An interesting angle to this is the caste issue that permeates the everyday lives of most workers. The struggling workers in Munnar are Dalit women workers, mostly Tamil-speaking and of the Pallar caste; they have suffered centuries of oppression, having been brought as indentured labour from nearby Tamil Nadu by the British colonial administration. Not long back in July, BJP president Amit Shah backed the proposal to rename seven sub-castes, including Pallars, as Devendrakula Vellalars and do away with them being called Dalits or SC. Even if this does becomes the case, it is highly unlikely that the conditions of these workers will improve simply by disassociating them from a term.
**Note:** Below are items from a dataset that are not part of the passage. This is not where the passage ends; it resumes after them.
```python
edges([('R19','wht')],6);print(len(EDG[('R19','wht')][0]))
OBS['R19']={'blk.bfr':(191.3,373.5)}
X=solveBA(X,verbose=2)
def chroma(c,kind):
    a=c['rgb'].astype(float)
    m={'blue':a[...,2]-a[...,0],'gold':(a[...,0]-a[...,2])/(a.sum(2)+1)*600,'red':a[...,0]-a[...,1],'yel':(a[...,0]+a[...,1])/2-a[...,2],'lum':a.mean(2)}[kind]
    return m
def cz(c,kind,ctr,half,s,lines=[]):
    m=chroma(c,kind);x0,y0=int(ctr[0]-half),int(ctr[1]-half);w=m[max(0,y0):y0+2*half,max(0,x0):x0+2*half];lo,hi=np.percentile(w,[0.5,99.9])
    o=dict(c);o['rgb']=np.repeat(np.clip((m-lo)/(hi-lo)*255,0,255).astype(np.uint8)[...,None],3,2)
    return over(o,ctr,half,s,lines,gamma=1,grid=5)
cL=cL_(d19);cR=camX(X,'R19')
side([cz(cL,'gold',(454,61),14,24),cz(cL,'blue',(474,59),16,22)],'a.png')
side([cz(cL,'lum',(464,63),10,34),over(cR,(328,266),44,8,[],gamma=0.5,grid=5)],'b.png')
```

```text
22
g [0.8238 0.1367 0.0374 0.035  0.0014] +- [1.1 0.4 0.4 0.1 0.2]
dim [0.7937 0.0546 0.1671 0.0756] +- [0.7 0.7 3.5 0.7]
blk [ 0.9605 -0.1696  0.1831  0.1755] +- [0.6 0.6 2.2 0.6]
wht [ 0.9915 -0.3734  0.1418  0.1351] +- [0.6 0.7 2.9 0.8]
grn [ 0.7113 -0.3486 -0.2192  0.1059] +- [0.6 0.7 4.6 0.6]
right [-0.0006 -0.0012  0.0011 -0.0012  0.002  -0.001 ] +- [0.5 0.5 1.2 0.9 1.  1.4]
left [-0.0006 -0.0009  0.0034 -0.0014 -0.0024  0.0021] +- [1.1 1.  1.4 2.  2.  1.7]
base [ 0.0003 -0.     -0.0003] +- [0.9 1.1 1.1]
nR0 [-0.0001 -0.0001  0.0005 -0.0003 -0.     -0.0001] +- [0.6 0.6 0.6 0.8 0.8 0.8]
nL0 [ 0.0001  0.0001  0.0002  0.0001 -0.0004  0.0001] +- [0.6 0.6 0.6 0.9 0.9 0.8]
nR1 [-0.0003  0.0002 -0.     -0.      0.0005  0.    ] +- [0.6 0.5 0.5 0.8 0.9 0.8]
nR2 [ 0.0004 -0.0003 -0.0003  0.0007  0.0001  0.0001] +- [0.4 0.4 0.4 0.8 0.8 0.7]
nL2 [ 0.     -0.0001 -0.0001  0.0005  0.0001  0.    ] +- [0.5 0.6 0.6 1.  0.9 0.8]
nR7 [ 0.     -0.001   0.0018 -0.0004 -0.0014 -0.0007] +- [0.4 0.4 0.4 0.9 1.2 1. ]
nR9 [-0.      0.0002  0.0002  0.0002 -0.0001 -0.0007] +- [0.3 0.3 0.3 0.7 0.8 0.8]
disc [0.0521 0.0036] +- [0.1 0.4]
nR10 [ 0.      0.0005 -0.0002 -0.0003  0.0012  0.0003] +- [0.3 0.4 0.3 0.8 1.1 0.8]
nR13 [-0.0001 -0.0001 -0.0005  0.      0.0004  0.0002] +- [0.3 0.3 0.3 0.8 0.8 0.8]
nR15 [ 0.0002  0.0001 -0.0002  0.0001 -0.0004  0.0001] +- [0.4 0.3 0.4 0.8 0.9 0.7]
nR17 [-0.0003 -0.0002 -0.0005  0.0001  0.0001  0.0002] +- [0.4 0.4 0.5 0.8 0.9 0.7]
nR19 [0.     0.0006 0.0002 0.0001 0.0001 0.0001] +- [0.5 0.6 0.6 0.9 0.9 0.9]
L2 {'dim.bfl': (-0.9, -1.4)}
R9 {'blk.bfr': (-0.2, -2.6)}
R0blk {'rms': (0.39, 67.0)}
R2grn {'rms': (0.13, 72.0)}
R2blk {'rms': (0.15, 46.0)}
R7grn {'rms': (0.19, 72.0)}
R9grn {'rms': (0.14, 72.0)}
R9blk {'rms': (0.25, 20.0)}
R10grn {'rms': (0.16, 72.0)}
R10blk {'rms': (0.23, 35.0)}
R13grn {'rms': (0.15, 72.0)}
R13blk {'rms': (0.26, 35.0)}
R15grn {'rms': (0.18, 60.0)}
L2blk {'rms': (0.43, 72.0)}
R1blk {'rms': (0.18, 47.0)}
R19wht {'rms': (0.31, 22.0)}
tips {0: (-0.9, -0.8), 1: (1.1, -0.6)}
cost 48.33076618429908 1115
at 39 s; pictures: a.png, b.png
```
Class oppression is tangible and insidious and cannot be renamed away.

A few facts that need to be kept in mind when discussing plantation workers is that most of them are descendants of millions of indentured workers who were forcibly brought to these areas to work several decades back. Even though they are supposed to be part of the organised sector, as we see in the above cases, their pay is often even less than that in the unorganised sector. By its very nature, plantations require uneducated, low-paid and a steady stream of labourers. Aside from being desperately poor and oppressed, malnutrition and diseases are frequent occurrences. Combine this with the fact that tea gardens are often large and isolated, and workers are completely dependent on the estate for their livelihood. Being poorly educated and with little prospect of alternate employment opportunities, threats of closing down these estates work to the benefit of the owners, depressing the already low wages. In a country where workers’ rights are frequently trampled upon and a healthy minimum wage is an attractive idea at best, these workers have got the shorter end of a very small stick.

While white-collar worker issues are often explored at length by the mainstream media and their intellectuals (think of the NYT article on Amazon) and, at the very least, given lip service by corporates, the problems of blue-collar workers and menial labourers tend to mysteriously disappear from popular discourse. But even when these non glamorous issues are sidelined, what needs to be remembered is that every worker deserves access to basic human rights and a life of dignity – and that is true corporate social responsibility (CSR, as we know it).